Figure 10. Model of the cellular basis for severe cardiomyopathy in GRMD animals.

(A) A schematic of membane-intact cardiac myocyte passive tension-extension curves. In the presence of dystrophin, myocytes show compliance throughout the working sarcomere length range (black line). In the absence of dystrophin, the cardiac myocytes become very noncompliant and resistant to passive extensions (gray line), as seen in GRMD myocytes. Upregulation of utrophin partially restores the passive extension-tension properties of the dystrophin-deficient myocytes (dotted line), as seen in the mdx myocytes. (B) Cellular model depicting the normal mechanical stabilizing function of dystrophin (blue) in wild-type animals.

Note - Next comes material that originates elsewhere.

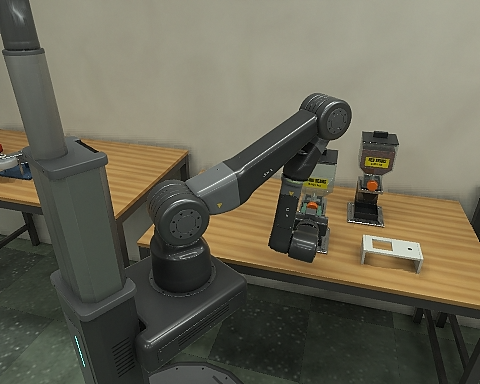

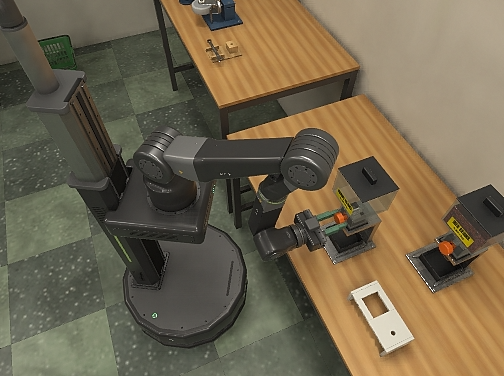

In wild-type cardiac myocytes, upon passive cell extension (lower scheme), dystrophin protects the membrane from damage. In the mdx myocytes, dystrophin is absent, but utrophin (red) is upregulated and partially replaces the mechanical buffering properties of dystrophin. This provides some, but not full protection of the membrane from mechanical damage. Hence, with cell extension, there is some membrane damage. In the dystrophin-deficient dog myocytes (GRMD), utrophin is not upregulated. Thus, upon cell extension, there is more damage to the membrane.